Luther falls under suspicion when a body is found nearby. He had spent twenty years in San Quentin on a murder charge; though he had been exonerated through the work of the Innocence Project, the prison sentence was still in the records.

Rather than remain on the farm and face harassment as a Black ex-con, Luther heads for the Bay Area, meeting with his friend Jed Gibbons, "a tall, sinewy African-American" and a survivor of the Jonestown massacre in Guyana, who is now the caretaker of the famous San Francisco Columbarium (where Luther's mother has a niche). 

Jed connects Luther with former best-selling writer Finn McGee (Gallo's protagonist in "Venice Beach") in New York. McGee is old, curmudgeonly and sarcastic, the perfect guide for Luther, naïve in the ways of modern life (including the stiff drinks favored by McGee). 

Luther doesn't know what to do with his life and Finn introduces him to the idea of "bardo," "a Buddhist term," Finn says, "for those times like what you're dealing with, when the normal sense of the continuity of your life is interrupted." (Or, as Dutch would put it later, "The state of existence intermediate between two lives on earth. … they'd take away my hippie credentials if I forgot!")

What better way to navigate Luther's "in between time" than a road trip? With the help of a newly-purchased '83 Chrysler LeBaron Town and Country convertible, and the companionship of a stray cat they name Bardo, Luther and Finn head back to California. 

A growing sense of calling, and a welcome surprise at the end, bring Luther great joy, and the reader as well.



Tuesday, May 02, 2023

"Stride Out"

Stride Out
When it comes to the hallowed halls of sports fame, Chico has much to be proud of.
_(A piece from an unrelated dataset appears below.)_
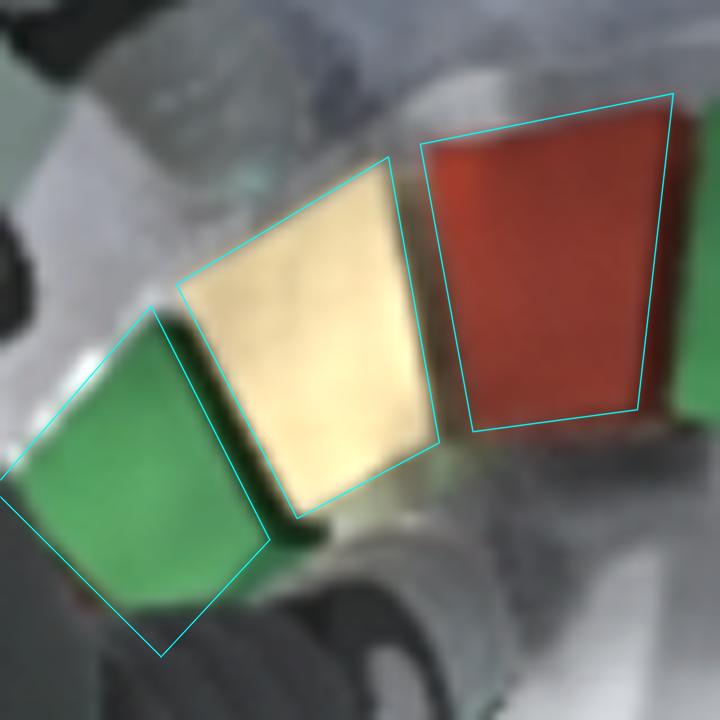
For Cdr. David D. Bruhn, USN (Retired), that includes track and cross country, and though the Chico author has specialized in writing Naval history, he turns his attention to running in two recent books.

The earlier title, "Toe The Mark," details the "distance running dynasty developed at Chico High School … in the 1970s." Now, "Stride Out" ($29 in paperback from Heritage Books, heritagebooks.com) seeks to honor the development of both the men's and women's track and field and cross country programs at Chico State from 1969-1979.
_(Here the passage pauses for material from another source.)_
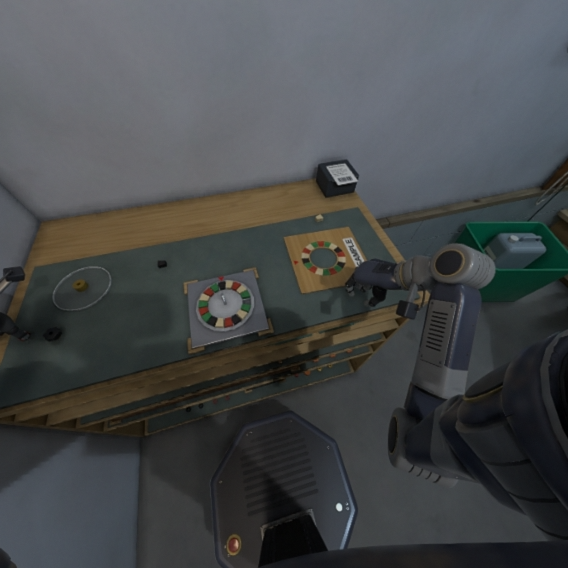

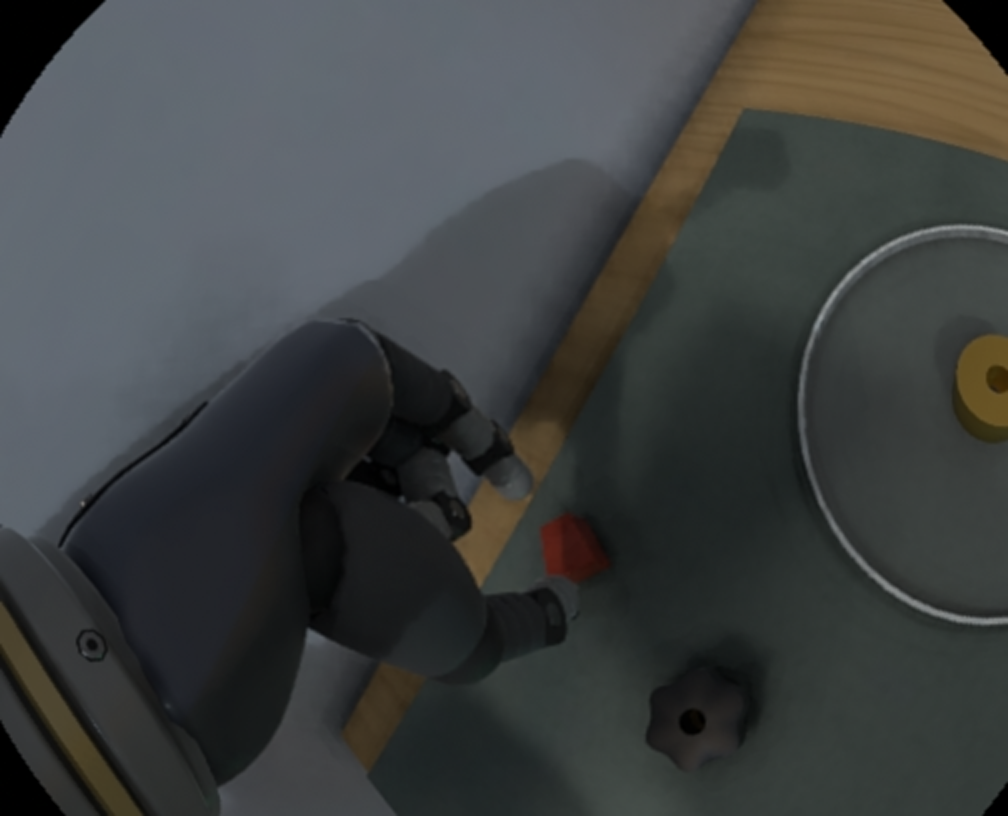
The book sports more than 100 historic photographs. It's a comprehensive, year-by-year account of coaches and teammates, including setbacks (budget cuts eliminated Chico State cross country in 1975) and triumphs (it returned the next year, and a women's program was added).
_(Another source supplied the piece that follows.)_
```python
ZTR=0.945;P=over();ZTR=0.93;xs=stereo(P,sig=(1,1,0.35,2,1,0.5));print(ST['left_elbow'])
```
Detailed accounts of meets and practices abound; ah, memories! 

In 1977, the Lady 'Cats' cross country rigorous workout regime, under coach Cherrie Sherrard, included Thursday's hour of "Fartlek," Swedish for "speed play," "a combination of different distances at different speeds to stress continuous movement, plus weight training." 

In 1979, Wildcat Cross Country team member Jill Symons (shown on the cover) was All-American.

Chico State's Duwayne Ray is also on the cover; he won the mile at the 1969 NCAA College Division Track and Field Championships in Ashland, Ohio and that year was All-American and National Champion in the mile.

Miler Kim Ellison clocked in at 4:01.4 in 1972 on the College Field dirt track, in bitter cold, a school record that stood for 37 years until Scotty Bauhs' 3:59.81 performance in 2008.

Speaking of 1972, runner Laura de Ghetaldi remembers team members taking to the track one afternoon and being serenaded by the lead singer-songwriter Tom Johnston and the Doobie Brothers who were practicing nearby for that night's Pioneer Week concert. "Listen to the Music" provided "the best 'Fartlek' training I ever had in all my years on our track." Some 39 years later de Ghetaldi had a chance encounter in a Del Mar parking lot with—Tom Johnston. 

Run and get the book for the rest of the stories.